Mark Cuban is not happy and makes it known.
The successful entrepreneur, like most business circles, appears to have been shocked by the internal collapse, in less than a week, of FTX, one of the biggest players in the cryptocurrency space.
The cryptocurrency exchange filed for Chapter 11 bankruptcy on November 11, after three turbulent days that saw a $32 billion company in February urgently call on its competitors for help.
But FTX’s financial situation was so dire that a potential savior didn’t even try to save it. Binance, the largest crypto exchange and a major competitor to FTX, tried, but eventually gave up.

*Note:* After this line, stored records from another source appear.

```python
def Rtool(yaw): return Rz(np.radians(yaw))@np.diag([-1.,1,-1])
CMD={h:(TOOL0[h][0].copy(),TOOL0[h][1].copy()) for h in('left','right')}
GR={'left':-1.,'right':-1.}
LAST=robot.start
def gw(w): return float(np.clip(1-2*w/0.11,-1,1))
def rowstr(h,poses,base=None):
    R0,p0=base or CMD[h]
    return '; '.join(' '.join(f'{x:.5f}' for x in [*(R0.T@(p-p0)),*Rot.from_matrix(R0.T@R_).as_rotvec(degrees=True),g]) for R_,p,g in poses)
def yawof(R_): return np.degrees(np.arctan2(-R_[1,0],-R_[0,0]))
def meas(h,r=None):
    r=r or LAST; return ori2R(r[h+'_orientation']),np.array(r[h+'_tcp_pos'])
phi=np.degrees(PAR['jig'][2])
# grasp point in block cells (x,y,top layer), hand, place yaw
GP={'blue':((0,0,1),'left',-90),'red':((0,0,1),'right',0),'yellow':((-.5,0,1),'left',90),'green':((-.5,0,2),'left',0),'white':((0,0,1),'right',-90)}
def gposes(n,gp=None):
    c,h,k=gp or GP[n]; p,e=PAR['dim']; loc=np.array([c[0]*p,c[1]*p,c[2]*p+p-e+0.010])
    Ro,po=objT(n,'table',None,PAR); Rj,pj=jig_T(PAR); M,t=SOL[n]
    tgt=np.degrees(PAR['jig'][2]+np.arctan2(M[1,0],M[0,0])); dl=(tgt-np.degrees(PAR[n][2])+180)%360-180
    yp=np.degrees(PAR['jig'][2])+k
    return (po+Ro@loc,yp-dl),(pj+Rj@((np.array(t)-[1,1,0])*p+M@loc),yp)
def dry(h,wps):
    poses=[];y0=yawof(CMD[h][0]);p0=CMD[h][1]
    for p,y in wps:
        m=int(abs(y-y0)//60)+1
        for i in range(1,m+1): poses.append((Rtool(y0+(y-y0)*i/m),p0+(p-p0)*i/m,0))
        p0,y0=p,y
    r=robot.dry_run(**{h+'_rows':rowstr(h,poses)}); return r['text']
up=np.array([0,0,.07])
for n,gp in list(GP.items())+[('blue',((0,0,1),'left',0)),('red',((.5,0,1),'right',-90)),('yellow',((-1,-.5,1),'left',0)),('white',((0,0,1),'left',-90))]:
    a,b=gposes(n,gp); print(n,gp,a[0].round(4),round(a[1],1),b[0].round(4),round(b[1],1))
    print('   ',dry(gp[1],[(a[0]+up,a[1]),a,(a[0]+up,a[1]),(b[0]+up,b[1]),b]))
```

“As a result of the companies’ due diligence, as well as the latest news reports regarding mishandled client funds and alleged US agency investigations, we have decided that we will not pursue the potential acquisition of http://FTX.com,” Binance said. November 9.
“Initially, our hope was to be able to support FTX clients to provide liquidity, but the issues are beyond our control or our ability to help.”
Controversial FTX Practices
As a crypto exchange, FTX executes orders for its clients, takes their money and buys cryptocurrencies on their behalf. FTX acted as a custodian for cryptocurrency.
Then FTX used its clients’ crypto assets, through its sister company’s Alameda Research trading arm, to generate cash through borrowing or market making. Cash borrowed from FTX was used to bail out other crypto institutions in the summer of 2022.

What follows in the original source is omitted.